Putting It All Together
A strong eating window for intermittent fasting looks something like this:
- First meal: Start with vegetables or salad, then protein (eggs, fish, chicken, legumes), then add whole grains or starchy carbs last. Include a source of monounsaturated fat like olive oil or avocado.
- Second meal or snack: Another protein-rich option separated by three to five hours. Nuts, Greek yogurt, or a bean-based dish work well.

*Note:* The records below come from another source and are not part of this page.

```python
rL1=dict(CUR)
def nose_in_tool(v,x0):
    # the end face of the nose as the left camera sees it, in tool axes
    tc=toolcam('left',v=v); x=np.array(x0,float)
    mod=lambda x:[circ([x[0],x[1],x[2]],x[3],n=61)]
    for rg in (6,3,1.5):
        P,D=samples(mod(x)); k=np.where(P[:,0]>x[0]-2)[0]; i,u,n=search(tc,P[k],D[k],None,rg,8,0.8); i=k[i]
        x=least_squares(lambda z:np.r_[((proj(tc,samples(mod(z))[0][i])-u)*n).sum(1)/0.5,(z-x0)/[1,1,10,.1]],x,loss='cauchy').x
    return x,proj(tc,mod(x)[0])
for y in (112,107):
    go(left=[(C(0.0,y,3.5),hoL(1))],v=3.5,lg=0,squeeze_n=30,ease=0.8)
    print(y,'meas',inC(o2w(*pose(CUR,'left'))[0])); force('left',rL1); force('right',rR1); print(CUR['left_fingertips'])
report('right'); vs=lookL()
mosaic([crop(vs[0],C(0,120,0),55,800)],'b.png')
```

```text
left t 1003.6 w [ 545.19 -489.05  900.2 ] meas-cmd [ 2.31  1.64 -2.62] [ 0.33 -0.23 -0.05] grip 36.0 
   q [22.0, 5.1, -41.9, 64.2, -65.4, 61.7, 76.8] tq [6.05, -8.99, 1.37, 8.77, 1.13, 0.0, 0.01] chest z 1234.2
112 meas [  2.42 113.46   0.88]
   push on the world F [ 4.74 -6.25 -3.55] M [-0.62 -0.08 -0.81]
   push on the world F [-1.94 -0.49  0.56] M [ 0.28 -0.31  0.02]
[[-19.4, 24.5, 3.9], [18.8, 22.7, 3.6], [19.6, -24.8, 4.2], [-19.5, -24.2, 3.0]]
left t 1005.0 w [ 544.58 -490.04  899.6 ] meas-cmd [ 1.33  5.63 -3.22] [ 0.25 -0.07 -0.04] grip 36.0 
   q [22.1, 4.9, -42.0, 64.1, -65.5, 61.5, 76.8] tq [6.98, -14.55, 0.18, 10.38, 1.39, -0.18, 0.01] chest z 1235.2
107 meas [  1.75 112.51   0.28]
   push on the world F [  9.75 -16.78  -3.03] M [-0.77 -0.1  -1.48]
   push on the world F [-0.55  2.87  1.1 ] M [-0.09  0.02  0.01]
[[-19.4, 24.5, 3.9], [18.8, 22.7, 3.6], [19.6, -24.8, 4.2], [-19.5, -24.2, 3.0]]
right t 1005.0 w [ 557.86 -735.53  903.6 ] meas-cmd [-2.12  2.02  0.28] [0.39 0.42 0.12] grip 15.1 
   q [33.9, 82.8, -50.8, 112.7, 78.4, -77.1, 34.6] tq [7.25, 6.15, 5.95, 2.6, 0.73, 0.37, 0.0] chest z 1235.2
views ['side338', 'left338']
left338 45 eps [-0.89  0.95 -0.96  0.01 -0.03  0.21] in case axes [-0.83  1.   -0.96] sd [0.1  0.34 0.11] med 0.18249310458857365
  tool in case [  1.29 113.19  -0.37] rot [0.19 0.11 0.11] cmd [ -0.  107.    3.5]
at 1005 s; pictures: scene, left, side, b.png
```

- Final meal: High in fiber to carry you through the fast. A large serving of vegetables, lentils, or oats alongside protein. This is where you front-load tomorrow’s satiety.
Throughout the eating window, aim for at least 1.6 grams of protein per kilogram of body weight, prioritize monounsaturated fats over saturated ones, and eat enough fiber-rich whole foods to hit the recommended 25 to 30 grams of daily fiber. During the fast, stick to water, black coffee, plain tea, and electrolytes as needed. The combination of nutrient timing, food order, and macronutrient quality is what turns intermittent fasting from a simple calorie-restriction strategy into something that genuinely shifts your metabolic health.